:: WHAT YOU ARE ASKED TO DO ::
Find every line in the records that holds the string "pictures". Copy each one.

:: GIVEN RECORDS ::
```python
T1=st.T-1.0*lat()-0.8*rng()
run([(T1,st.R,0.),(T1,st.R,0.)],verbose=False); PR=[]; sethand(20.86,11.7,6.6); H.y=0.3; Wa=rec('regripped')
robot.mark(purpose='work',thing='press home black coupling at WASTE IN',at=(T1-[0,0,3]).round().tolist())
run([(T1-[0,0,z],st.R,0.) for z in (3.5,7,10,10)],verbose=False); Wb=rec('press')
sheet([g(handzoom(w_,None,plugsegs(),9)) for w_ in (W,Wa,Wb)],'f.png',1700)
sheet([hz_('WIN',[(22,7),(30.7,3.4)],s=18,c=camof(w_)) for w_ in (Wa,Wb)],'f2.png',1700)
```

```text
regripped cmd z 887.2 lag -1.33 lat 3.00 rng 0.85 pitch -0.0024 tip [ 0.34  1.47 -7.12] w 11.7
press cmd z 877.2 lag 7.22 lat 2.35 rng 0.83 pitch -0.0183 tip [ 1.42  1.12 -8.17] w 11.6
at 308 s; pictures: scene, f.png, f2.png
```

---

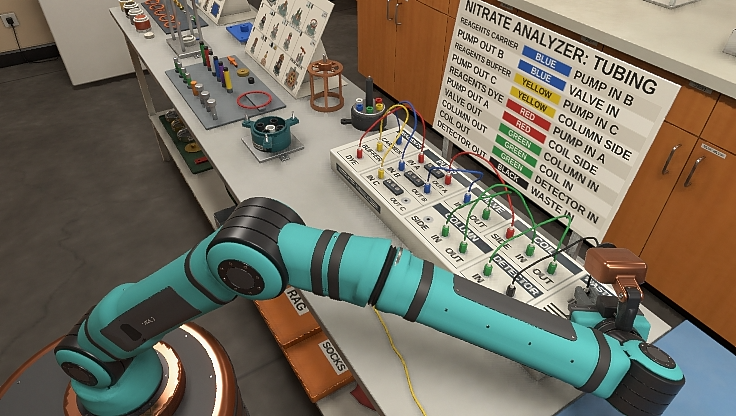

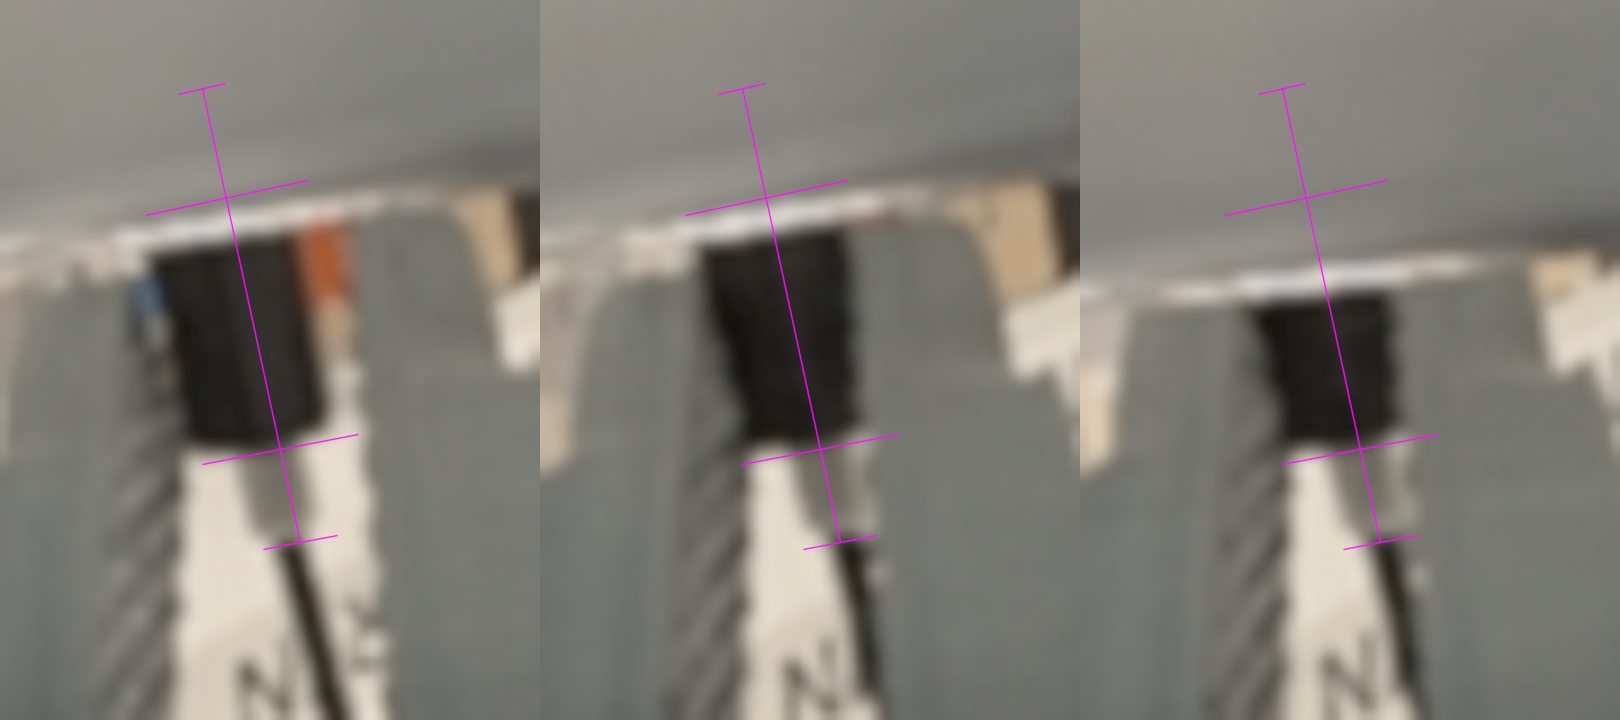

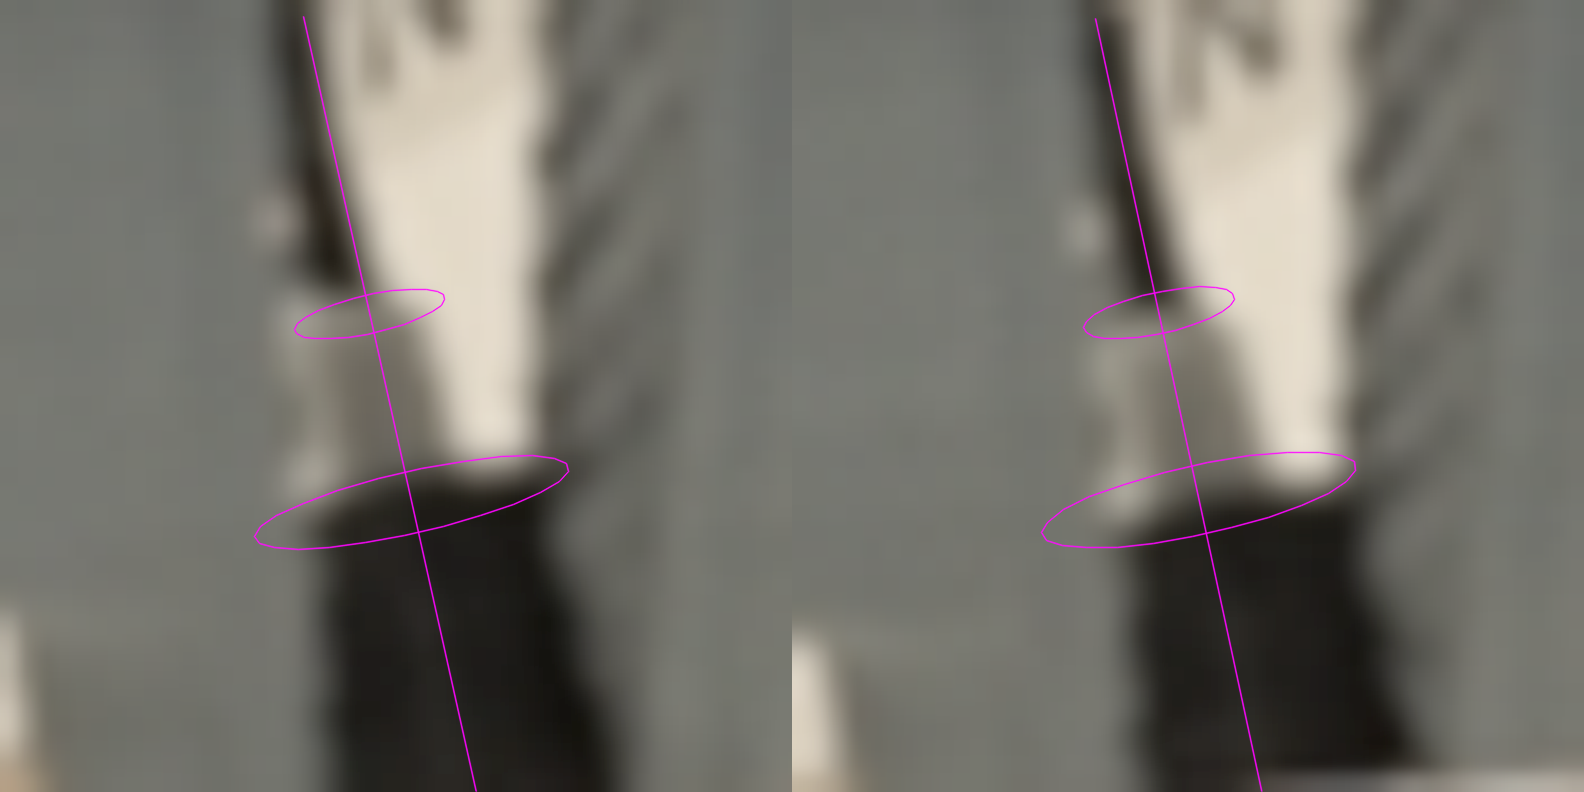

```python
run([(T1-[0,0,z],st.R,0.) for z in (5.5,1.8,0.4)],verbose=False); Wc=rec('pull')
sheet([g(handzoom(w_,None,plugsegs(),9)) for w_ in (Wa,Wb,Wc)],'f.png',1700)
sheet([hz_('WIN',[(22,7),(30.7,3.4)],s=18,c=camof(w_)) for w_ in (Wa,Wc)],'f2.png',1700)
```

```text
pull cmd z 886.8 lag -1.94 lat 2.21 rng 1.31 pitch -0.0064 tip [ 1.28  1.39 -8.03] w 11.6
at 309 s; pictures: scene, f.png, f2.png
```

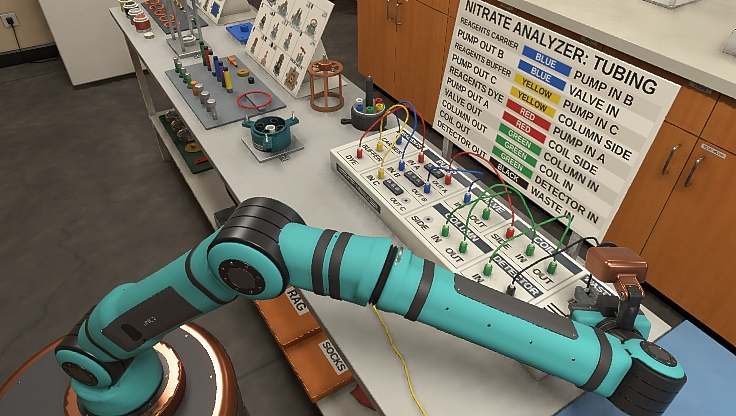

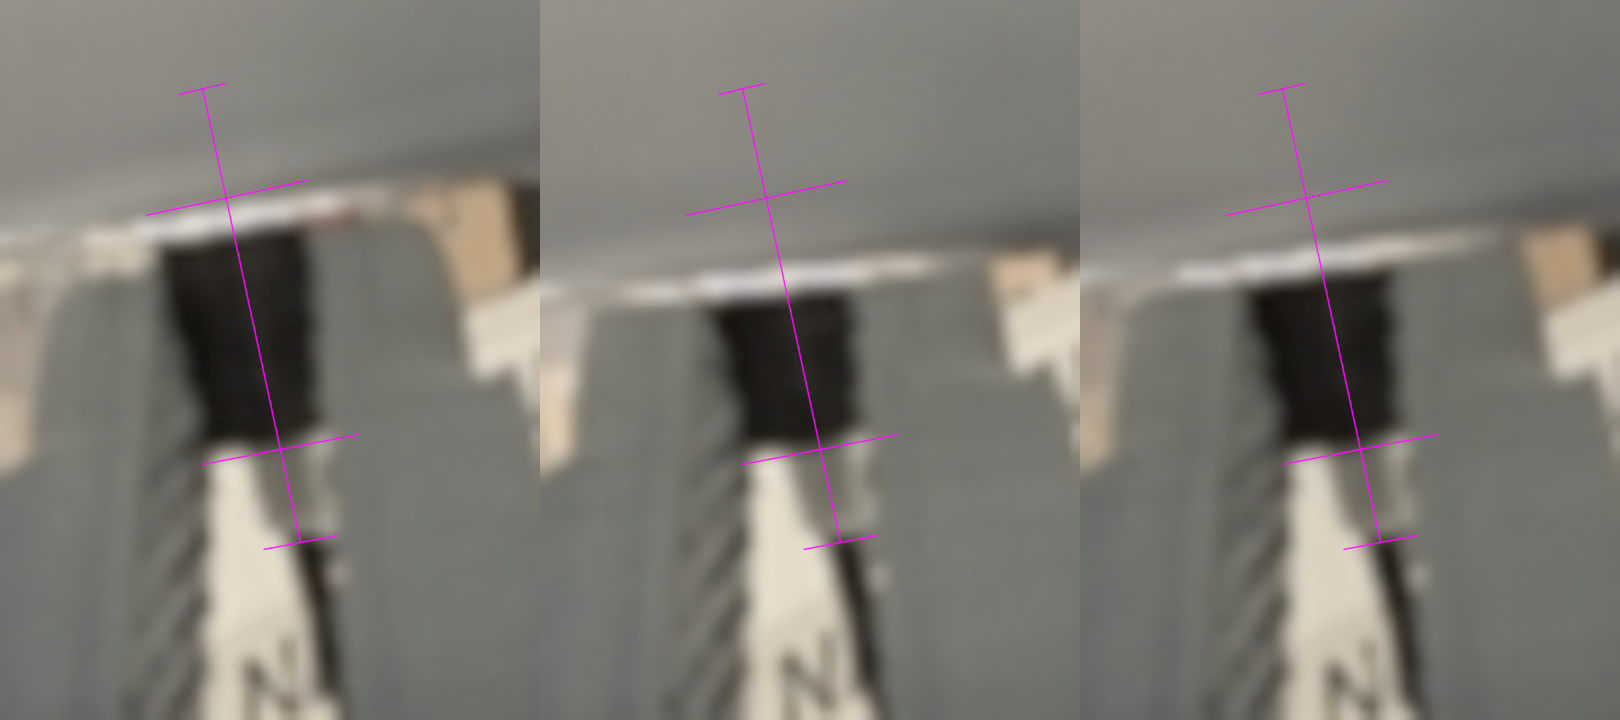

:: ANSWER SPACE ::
at 308 s; pictures: scene, f.png, f2.png
at 309 s; pictures: scene, f.png, f2.png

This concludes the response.